The Austin City Council gave initial approval this morning to keeping city council elections in May. Mayor Lee Leffingwell and Council Members Mike Martinez and Chris Riley cast the dissenting votes.
Council members who supported the measure, including Bill Spellman and Laura Morrison, argued for keeping city elections in May rather than November would to prevent city issues from being overwhelmed by state ballot measures. They also said that holding city elections in November ran the risk of disenfranchising certain voters by extending the terms of current city council members without a vote of the people.
Supporters of a November voting date argued that a late fall election date would allow the city to share costs of holding an election. Mayor Leffingwell told his colleagues that the drive behind Senate Bill 100 was to make sure service members stationed overseas would have sufficient time to vote in both regular and runoff elections.
A bill passed by the legislature earlier this year changed the date for runoff elections for the March statewide primary.
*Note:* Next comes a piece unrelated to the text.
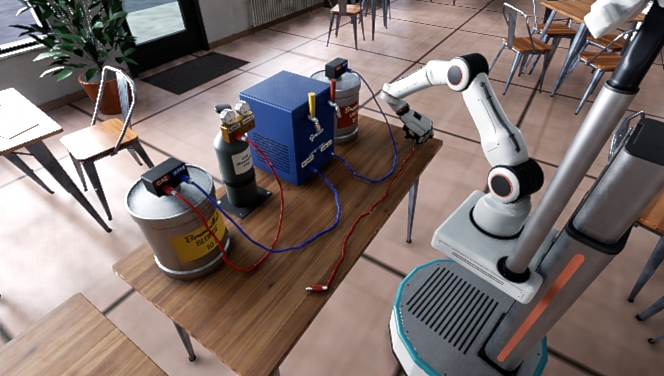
That new date--45 days after the primary election--falls in the middle of the voting cycle for Austin elections, traditionally held in mid-May.
Travis County Clerk Dana DeBeauvoir, the county's chief elections officer, told council members that the effective sandwiching of city elections between the primary and the primary runoff shocked many elections officials across the state. She added that other towns in the county are considering the move to November elections, and that Austin could be the only town on the springtime ballot. The price tag for that would be around $300,000.